Contudo, a sua presença em Paris durou apenas dois anos, embora lhe permitisse publicar, logo após estar de volta a solo espanhol, "Esta Cara de la Luna". Descobriu-se militante do Partido Comunista em Barcelona e "Últimas Tardes con Teresa" valeu-lhe mais um prémio. Tornou a diversificar e ampliar as suas áreas de atuação, não só com a escrita de argumentos para Cinema - antes apenas traduzia -, mas também com a dedicação à publicidade. Na asfixiante ditadura de Franco, o escritor tornou-se chefe na redação da revista Bocaccio, recuperando os tempos de fascínio vividos na juventude, publicando mais duas obras: "La Oscura Historia de la Prima Montse" e "Si te Dicen que Caí" (este foi atingido pela censura e Marsé teve de encontrar uma alternativa, publicando-o no México em tão boa hora que garantiu o Prémio Internacional de Romance).

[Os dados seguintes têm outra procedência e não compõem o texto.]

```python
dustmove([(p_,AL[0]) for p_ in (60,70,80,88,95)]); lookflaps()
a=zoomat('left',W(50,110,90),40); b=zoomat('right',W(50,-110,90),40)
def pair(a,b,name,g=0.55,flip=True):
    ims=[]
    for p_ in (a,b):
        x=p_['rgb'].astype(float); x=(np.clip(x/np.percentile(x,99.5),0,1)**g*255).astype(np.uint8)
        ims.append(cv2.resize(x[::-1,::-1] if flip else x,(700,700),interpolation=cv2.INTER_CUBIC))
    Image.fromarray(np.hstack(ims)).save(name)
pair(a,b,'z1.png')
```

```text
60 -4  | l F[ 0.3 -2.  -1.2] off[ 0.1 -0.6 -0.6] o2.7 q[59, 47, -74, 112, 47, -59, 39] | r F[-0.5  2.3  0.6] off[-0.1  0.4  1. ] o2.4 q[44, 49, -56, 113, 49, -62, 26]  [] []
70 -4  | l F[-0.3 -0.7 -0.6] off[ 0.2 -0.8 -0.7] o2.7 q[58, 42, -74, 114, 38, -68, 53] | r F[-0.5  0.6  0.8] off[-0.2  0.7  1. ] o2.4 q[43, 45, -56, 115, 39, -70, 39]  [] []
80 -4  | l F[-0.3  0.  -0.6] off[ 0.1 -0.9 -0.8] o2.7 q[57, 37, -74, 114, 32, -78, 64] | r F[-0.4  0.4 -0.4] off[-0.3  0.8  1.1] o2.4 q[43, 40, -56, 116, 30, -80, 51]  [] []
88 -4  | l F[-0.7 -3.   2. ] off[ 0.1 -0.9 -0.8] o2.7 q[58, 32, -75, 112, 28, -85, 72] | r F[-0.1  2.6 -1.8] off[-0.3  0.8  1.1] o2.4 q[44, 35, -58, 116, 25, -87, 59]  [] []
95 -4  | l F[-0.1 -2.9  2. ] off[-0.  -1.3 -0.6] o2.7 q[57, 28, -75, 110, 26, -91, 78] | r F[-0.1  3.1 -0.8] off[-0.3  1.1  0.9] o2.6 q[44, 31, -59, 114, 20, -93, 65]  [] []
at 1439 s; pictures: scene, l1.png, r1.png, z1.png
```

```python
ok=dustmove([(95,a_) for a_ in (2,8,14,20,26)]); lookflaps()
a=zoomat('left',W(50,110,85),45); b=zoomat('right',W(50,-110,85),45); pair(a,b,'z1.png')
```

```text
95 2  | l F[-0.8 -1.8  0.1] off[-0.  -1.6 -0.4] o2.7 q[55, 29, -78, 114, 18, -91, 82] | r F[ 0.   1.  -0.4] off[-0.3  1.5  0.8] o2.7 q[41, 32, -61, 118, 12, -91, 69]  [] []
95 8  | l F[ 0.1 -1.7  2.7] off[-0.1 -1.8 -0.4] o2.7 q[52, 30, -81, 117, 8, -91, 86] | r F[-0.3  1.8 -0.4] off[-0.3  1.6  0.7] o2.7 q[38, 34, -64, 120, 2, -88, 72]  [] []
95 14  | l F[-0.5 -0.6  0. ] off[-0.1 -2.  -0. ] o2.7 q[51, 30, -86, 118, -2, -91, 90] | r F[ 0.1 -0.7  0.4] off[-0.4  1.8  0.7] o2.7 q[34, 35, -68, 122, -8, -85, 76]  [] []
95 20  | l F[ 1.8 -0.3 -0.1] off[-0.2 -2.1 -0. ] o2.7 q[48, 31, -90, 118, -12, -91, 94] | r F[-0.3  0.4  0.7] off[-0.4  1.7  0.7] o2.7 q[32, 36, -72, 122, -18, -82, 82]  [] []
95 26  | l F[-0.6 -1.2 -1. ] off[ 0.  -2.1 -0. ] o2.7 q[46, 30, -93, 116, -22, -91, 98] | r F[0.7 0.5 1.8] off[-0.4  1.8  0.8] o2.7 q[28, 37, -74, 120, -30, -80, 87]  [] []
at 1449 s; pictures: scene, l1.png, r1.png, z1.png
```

Um ano antes do desaparecimento do sinistro ditador, Juan Marsé exercitava a sua vasta capacidade de escrita na revista Por Favor, seguindo-se um empenhamento mais direto na 7.ª Arte como forma de reforçar o seu sustento. "La Muchacha de las Bragas de Oro" dá-lhe o Prémio Planeta e a fatia de popularidade de que ainda necessitava. Os seus livros passam a ser seguidos como verdadeiros acontecimentos, as vendas crescem, o número de admiradores também. O começo da década de 80 apanha-o em "Un Dia Volveré", "Ronda del Guinardó" ou "Teniente Bravo". E começa a ter problemas cardíacos. Mas é claro que não se ficará por aqui: "O Amante Bilingue" é de 1990 e chegam mais distinções com base na obra "O Feitiço de Xangai" (1993).


D. Quixote


Em 2008, ao ser distinguido com o Prémio Cervantes, explicou as motivações que o levaram a ser escritor: "Foi por causa estar desajustado da realidade que me rodeia, o meu país, a minha cidade, a minha época... Isso levou-me a encontrar na literatura um mundo de experiências que não tive, mas que sonhei", lembrou o diário El País em 2020, quando Juan Marsé morreu.

Nunca perde o entusiasmo na escrita, o brilhantismo da frase quase perfeita, a sedução de uma prosa bem articulada e até sonhadora. Do lado de lá do Atlântico é reconhecido com a máxima distinção (Prémio Juan Rulfo) já perto do final dos anos 90, numa fase em que as questões cardíacas voltam a manifestar-se, e apresenta "Rabos de Lagartixa" em 2000. Vai exercitando o músculo literário durante muito tempo com trabalhos como "Canções de amor no Lolita's Club" (2005). Três anos depois é-lhe atribuído o Prémio Cervantes e chega a comentar-se que "só lhe falta o Nobel". "Caligrafia dos Sonhos", de que aqui se apresenta um trecho, surge após um interregno, em 2011, e antes de "Notícias Felizes em Aviões de Papel" (2014) ou "Uma Puta Muito Querida" (2015). Só então a passagem do tempo se manifesta sob a forma de insuficiência renal. Bravo como poucos, enfrenta a doença com os dentes cerrados. Dá luta. Mas a doença impõe-se à sua vontade e o escritor morre no hospital de Sant Pau de Barcelona, a 18 de julho de 2020. O peruano Mario Vargas Llosa dita o epitáfio inigualável: "Com a morte de Marsé, Barcelona fica vazia."